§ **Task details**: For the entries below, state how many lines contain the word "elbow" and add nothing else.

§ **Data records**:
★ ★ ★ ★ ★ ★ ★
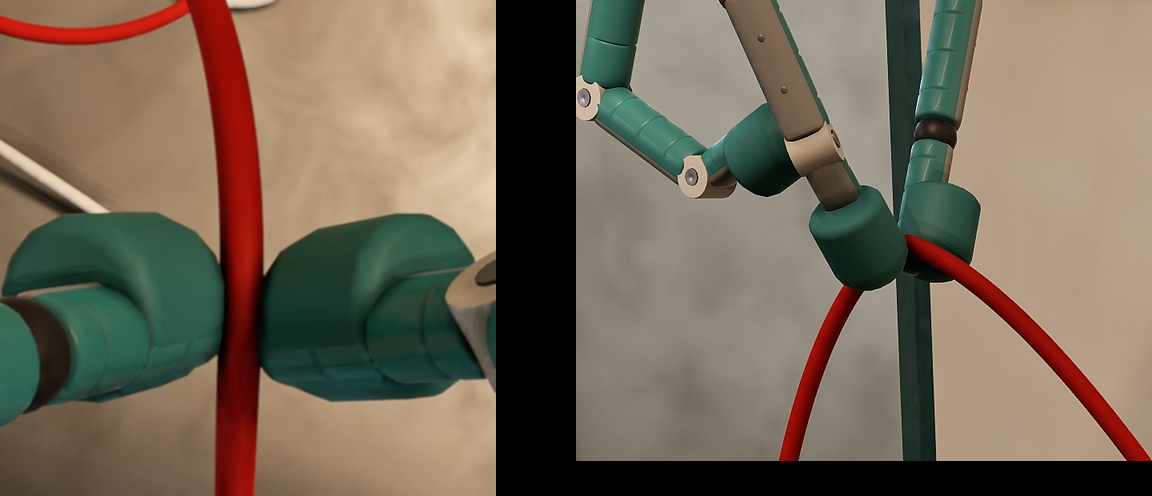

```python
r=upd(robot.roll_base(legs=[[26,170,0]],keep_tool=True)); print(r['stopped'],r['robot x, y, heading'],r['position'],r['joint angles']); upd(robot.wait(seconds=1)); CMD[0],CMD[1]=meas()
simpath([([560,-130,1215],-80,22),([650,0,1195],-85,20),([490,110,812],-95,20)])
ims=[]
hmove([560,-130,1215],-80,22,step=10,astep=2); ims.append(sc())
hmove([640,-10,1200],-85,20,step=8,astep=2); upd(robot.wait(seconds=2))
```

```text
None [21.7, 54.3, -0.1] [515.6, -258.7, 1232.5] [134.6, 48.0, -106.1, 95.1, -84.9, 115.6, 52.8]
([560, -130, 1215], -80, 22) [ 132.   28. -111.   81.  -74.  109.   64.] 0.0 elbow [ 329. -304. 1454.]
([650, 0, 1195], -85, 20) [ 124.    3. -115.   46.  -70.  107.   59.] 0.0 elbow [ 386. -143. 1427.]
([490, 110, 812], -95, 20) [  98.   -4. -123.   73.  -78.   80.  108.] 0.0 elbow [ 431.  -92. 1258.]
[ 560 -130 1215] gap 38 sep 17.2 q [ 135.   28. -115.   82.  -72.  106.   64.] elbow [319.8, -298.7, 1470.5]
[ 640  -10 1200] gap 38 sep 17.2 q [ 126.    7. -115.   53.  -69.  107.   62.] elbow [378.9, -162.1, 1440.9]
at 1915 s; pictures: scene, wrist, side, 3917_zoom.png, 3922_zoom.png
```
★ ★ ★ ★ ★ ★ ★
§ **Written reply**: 5